Of the 85 to 100 patients who show up at McClellan Street each day, about five wind up admitted to Nott Street.
“It’s not like we’re just saying, OK, we’re cutting this service,” McDonough said. “We’re just moving it. We’re taking all the staff, all the hours, and we’re opening up new beds here.”
But the McClellan Street ER is central to some of the city’s poorest neighborhoods — Central State Street, Eastern Avenue, Vale and Hamilton Hill — where transportation is not always easy to come by. Transportation via ambulance is always an option, but even short ambulance rides come with a high price tag that costs someone — patient, insurer or taxpayer. Many patients arrive by car, taxi, bus or foot. Medicaid will cover the cost of these trips for low-income patients meeting certain criteria.
Ellis officials have been working with the Capital District Transportation Authority and Mohawk Ambulance Service to make sure drivers know to bring patients to Nott Street starting Wednesday.
“We also have a community shuttle that stops in different locations to help patients who need to be transported from one campus to another,” said Ellis spokesman Matthew Van Pelt.
It’s hard to tell just how many visits to McClellan Street are true emergencies; ERs are often used for routine care or chronic conditions that could be handled by primary care offices.
At its peak in 2000, the ER handled more than 38,000 visits. In 2013, a few years after the merger, visits had dropped to about 32,460. Part of the decline is because of a nurse navigator program, which taught patients where to go for non-emergency care.
Ellis officials say a big part of the ER consolidation has included signing people up with primary care doctors. Ellis operates three primary care sites in the Cushing Center building on the McClellan campus, as well as outpatient services like ear, nose and throat; breast surgery; diabetes and asthma education; imaging services; blood draw; CT scans; mammography; MRI; and an operating room for ambulatory surgery.
“In any ED, some percentage of patients are what we call un-doctored, and if you have high blood pressure or diabetes or asthma, the ED is not the best care for you,” McDonough said. “Your chronic conditions would be better cared for by a primary care doctor. The people who maybe have a hard time getting over to Nott — maybe they’re walkers to McClellan, maybe they were using us for non-urgent things — they would be the perfect people to transition to primary care.”
One alternative for the un-doctored who need non-emergency care is the urgent care center. Ellis Medicine has opened several such centers across the Capital Region, including in Latham and Malta.
Initially, Ellis Medicine planned to transform the old St. Clare’s ER into an urgent care center to handle allergies, flu, pink eye, strep throat and other such minor illnesses. But that plan was abandoned.
“At this time, there aren’t any plans to turn it into urgent care,” Van Pelt said Friday. He couldn’t say what Ellis plans to do with the old ER once it closes.
Spreading the word
For the past month, Ellis has worked with community organizations, including Hometown Health Centers on State Street and the City Mission of Schenectady, to let residents know about the upcoming ER consolidation. The signs outside the McClellan Street campus have been updated to indicate the change, and social workers at the entrance let visitors know about the change and answer questions.

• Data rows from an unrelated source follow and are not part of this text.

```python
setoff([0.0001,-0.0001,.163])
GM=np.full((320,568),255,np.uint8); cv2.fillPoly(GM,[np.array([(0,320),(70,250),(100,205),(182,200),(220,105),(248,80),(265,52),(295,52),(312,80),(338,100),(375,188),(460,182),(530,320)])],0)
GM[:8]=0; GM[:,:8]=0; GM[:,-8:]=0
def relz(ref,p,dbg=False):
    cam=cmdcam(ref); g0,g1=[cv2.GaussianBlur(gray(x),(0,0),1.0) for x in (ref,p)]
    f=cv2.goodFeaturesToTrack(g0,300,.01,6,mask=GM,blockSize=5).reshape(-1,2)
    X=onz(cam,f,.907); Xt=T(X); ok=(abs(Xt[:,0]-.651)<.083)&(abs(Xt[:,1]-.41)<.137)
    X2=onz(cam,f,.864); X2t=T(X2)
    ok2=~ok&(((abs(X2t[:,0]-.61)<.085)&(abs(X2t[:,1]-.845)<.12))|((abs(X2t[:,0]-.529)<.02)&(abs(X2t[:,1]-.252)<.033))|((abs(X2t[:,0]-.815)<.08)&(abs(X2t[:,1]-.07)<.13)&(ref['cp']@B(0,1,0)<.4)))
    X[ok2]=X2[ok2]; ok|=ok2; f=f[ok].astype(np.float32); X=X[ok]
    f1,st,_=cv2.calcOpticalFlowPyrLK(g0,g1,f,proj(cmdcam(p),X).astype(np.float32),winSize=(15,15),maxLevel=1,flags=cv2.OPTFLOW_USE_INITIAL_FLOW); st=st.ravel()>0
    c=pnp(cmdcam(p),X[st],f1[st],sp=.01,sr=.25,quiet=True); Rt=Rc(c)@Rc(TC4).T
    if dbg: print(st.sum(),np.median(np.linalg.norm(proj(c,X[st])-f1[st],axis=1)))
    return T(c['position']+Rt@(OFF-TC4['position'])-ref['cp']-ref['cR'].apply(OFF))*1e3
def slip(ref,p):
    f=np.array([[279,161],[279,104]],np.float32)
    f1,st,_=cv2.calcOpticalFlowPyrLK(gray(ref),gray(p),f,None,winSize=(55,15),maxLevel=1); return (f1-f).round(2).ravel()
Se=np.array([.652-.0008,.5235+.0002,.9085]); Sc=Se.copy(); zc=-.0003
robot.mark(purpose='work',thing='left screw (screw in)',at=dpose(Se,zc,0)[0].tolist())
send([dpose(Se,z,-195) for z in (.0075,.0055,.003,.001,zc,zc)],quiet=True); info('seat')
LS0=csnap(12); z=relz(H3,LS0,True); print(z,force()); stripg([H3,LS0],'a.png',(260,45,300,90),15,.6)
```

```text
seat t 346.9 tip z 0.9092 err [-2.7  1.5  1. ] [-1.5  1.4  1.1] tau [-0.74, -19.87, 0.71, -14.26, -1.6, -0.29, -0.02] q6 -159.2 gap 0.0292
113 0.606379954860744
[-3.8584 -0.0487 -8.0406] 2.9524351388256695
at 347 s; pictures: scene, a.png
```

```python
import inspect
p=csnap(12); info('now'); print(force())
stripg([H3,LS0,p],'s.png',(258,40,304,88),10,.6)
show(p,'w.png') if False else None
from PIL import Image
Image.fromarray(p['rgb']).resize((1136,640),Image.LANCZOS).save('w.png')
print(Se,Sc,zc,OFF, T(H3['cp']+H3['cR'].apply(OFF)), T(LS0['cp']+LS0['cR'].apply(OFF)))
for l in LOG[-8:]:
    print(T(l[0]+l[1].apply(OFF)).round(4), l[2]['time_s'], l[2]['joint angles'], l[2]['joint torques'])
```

Colleen Liberatore was born at St. Clare’s, and said some in the community are sad to lose the emergency room.
“I think it just feels like losing a part of Schenectady,” she said.
Liberatore is a nurse manager of the Ellis emergency department, and wholeheartedly agrees that a consolidated emergency department will better serve the city.
“We’re just letting people know that this was always the vision of the Berger Commission,” she said. “This is why we’re building the Neil and Jane Golub Center for Emergency Care. We want to accommodate everyone under one roof.”